Elwan Ahmed, Singh Ranvir, Patterson Maree, Roygard Jon, Horne Dave, Clothier Brent, Jones Geoffrey
Institute of Agriculture and Environment (IAE), Massey University, Private Bag, Palmerston North, 11 222, New Zealand.
Horizons Regional Council, Palmerston North, New Zealand.
Environ Monit Assess. 2018 Jan 11;190(2):78. doi: 10.1007/s10661-017-6444-y.
Better management of water quality in streams, rivers and lakes requires precise and accurate estimates of different contaminant loads. We assessed four sampling frequencies (2 days, weekly, fortnightly and monthly) and five load calculation methods (global mean (GM), rating curve (RC), ratio estimator (RE), flow-stratified (FS) and flow-weighted (FW)) to quantify loads of nitrate-nitrogen (NO-N), soluble inorganic nitrogen (SIN), total nitrogen (TN), dissolved reactive phosphorus (DRP), total phosphorus (TP) and total suspended solids (TSS), in the Manawatu River, New Zealand. The estimated annual river loads were compared to the reference 'true' loads, calculated using daily measurements of flow and water quality from May 2010 to April 2011, to quantify bias (i.e. accuracy) and root mean square error 'RMSE' (i.e. accuracy and precision). The GM method resulted into relatively higher RMSE values and a consistent negative bias (i.e. underestimation) in estimates of annual river loads across all sampling frequencies. The RC method resulted in the lowest RMSE for TN, TP and TSS at monthly sampling frequency. Yet, RC highly overestimated the loads for parameters that showed dilution effect such as NO-N and SIN. The FW and RE methods gave similar results, and there was no essential improvement in using RE over FW. In general, FW and RE performed better than FS in terms of bias, but FS performed slightly better than FW and RE in terms of RMSE for most of the water quality parameters (DRP, TP, TN and TSS) using a monthly sampling frequency.
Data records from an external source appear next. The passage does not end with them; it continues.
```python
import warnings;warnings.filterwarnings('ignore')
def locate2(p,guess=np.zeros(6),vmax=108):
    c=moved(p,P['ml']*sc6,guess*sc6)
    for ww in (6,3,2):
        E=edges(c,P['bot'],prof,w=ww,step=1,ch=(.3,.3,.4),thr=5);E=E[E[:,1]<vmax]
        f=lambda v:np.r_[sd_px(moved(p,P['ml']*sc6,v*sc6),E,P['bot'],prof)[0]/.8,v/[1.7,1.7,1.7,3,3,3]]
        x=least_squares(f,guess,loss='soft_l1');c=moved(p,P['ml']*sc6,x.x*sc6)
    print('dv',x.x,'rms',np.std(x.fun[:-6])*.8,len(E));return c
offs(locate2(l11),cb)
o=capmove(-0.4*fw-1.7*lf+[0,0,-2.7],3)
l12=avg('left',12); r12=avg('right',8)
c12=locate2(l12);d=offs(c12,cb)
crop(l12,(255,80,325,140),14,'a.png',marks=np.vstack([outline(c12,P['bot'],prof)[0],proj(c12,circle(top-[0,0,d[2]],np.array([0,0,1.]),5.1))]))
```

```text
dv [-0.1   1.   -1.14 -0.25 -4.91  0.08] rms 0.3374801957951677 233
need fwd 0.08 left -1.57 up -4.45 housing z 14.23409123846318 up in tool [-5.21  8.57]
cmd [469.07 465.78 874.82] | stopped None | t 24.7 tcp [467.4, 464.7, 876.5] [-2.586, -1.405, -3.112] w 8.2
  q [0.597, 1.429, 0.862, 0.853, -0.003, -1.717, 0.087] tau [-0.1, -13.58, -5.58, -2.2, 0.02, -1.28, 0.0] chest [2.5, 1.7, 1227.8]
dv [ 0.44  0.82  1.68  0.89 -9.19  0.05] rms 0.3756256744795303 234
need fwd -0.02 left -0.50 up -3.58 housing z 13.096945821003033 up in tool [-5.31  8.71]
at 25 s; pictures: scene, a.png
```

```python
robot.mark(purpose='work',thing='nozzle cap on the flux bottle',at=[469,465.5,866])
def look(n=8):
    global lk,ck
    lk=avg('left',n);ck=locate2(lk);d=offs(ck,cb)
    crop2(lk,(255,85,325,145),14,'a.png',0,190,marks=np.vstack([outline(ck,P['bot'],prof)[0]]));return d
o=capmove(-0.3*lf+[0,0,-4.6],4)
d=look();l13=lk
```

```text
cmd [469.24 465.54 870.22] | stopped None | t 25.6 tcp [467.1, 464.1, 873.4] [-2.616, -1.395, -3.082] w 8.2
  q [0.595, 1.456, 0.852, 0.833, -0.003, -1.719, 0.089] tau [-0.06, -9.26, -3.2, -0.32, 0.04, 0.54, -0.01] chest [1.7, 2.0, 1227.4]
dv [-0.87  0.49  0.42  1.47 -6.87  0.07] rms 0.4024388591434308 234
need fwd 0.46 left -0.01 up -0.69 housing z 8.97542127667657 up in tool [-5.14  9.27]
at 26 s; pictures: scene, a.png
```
We found no significant decrease in RMSE values for estimates of NON, SIN, TN and DRP loads when the sampling frequency was increased from monthly to fortnightly. The bias and RMSE values in estimates of TP and TSS loads (estimated by FW, RE and FS), however, showed a significant decrease in the case of weekly or 2-day sampling. This suggests potential for a higher sampling frequency during flow peaks for more precise and accurate estimates of annual river loads for TP and TSS, in the study river and other similar conditions.
要更好地管理溪流、河流和湖泊的水质,需要精确且准确地估算不同污染物负荷。我们评估了四种采样频率(两天一次、每周一次、每两周一次和每月一次)以及五种负荷计算方法(全球均值(GM)、率定曲线(RC)、比率估计器(RE)、流量分层(FS)和流量加权(FW)),以量化新西兰马纳瓦图河中的硝酸盐氮(NO-N)、可溶性无机氮(SIN)、总氮(TN)、溶解性活性磷(DRP)、总磷(TP)和总悬浮固体(TSS)的负荷。将估算的年河流负荷与参考“真实”负荷进行比较,该参考负荷是使用2010年5月至2011年4月的流量和水质日测量值计算得出的,以量化偏差(即准确性)和均方根误差“RMSE”(即准确性和精密度)。GM方法导致相对较高的RMSE值,并且在所有采样频率下,年河流负荷估算中存在一致的负偏差(即低估)。RC方法在每月采样频率下,对TN、TP和TSS产生的RMSE最低。然而,RC对表现出稀释效应的参数(如NO-N和SIN)的负荷高估严重。FW和RE方法给出了相似的结果,并且使用RE相对于FW并没有实质性改进。总体而言,就偏差而言,FW和RE比FS表现更好,但对于大多数水质参数(DRP、TP、TN和TSS),使用每月采样频率时,FS在RMSE方面比FW和RE略好。我们发现,当采样频率从每月增加到每两周一次时,NON、SIN、TN和DRP负荷估算的RMSE值没有显著下降。然而,TP和TSS负荷估算(由FW、RE和FS估算)中的偏差和RMSE值在每周或两天采样的情况下显著下降。这表明在流量峰值期间采用更高的采样频率,对于在研究河流及其他类似条件下更精确准确地估算TP和TSS的年河流负荷具有潜力。